Lower Separation Axioms for X-top Lattices

TL;DR

This paper investigates various separation axioms within X-top lattices, a class of lattices with Zariski-like topologies, providing graphical characterizations and examples, especially in the context of spectra of ideals in commutative semirings.

Contribution

It introduces new graphical criteria for separation axioms in X-top lattices and applies these to spectra of ideals in commutative semirings, expanding understanding of their topological properties.

Findings

X-top lattices are generally T0 but not T2.

Graphical characterizations for T1, T1/4, T1/2, T3/4 separation axioms.

Examples and counterexamples illustrating the separation properties.

Abstract

We study separation axioms for $X$-top-lattices (i.e. lattices $L$ for which a given subset $X\subseteq L\backslash \{1\}$ admits a \emph{Zariski-like topology}).
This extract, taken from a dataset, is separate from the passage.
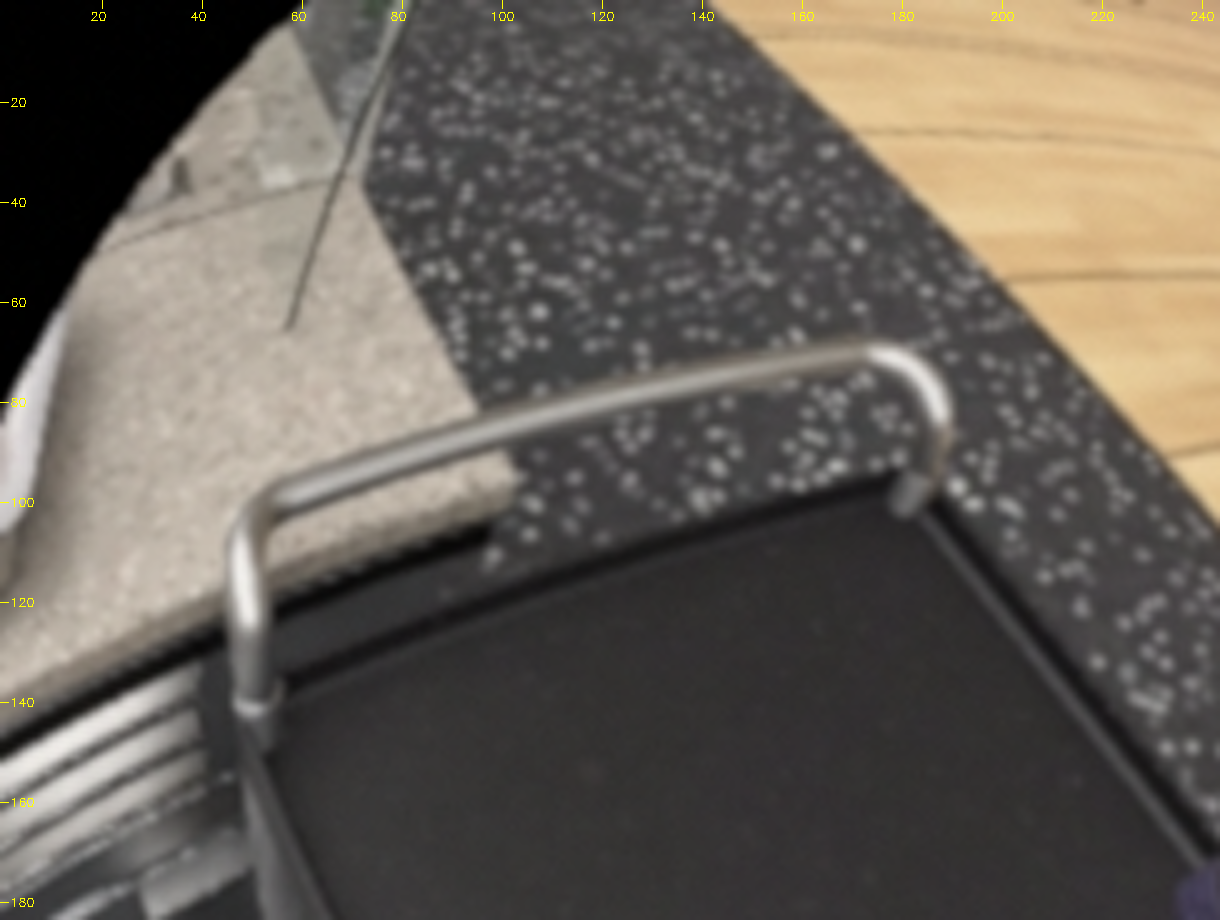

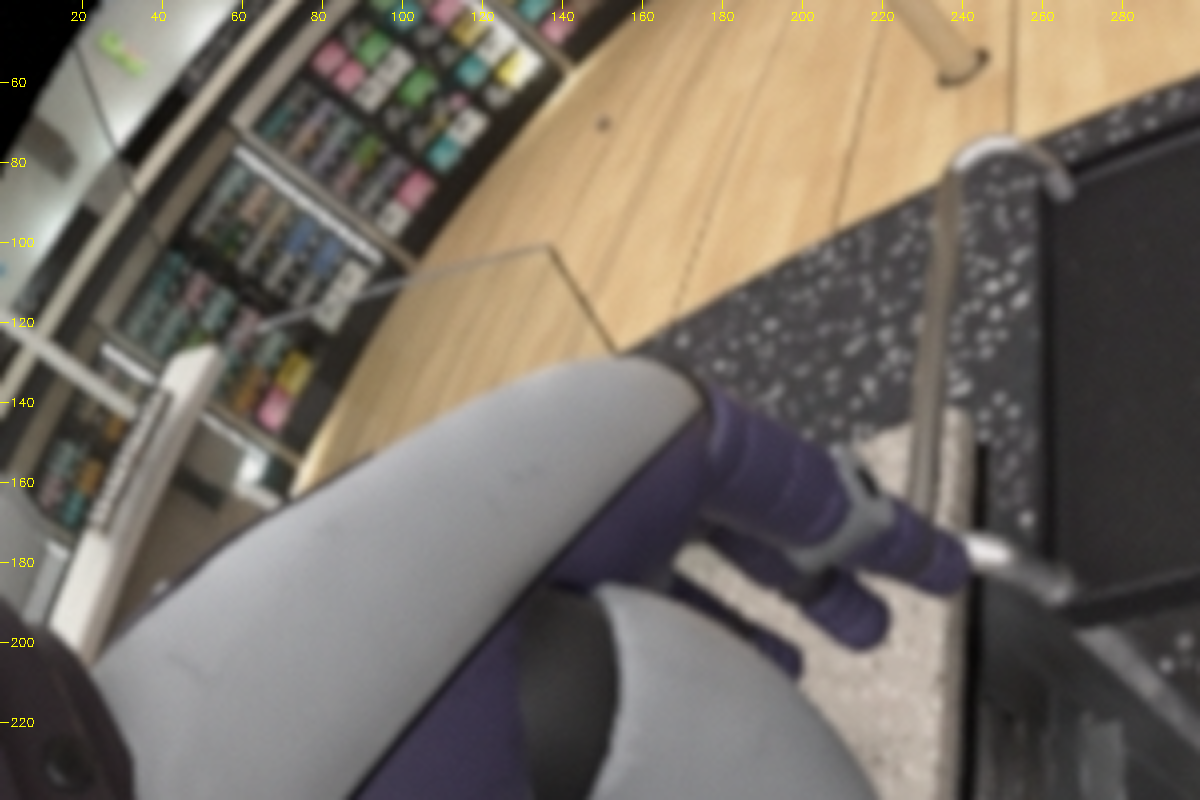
Such spaces are $T_{0}$ and usually far away from being $T_{2}.$% We give graphical characterizations for an $X$-top-lattice to be $T_{1},$ $% T_{\frac{1}{4}},$ $T_{\frac{1}{2}},$ $T_{\frac{3}{4}}$ and provide several families of examples/counterexamples that illustrate our results. We apply our results mainly to the prime (resp. maximal, minimal) spectra of prime (resp. maximal, minimal) ideals of commutative (semi)rings.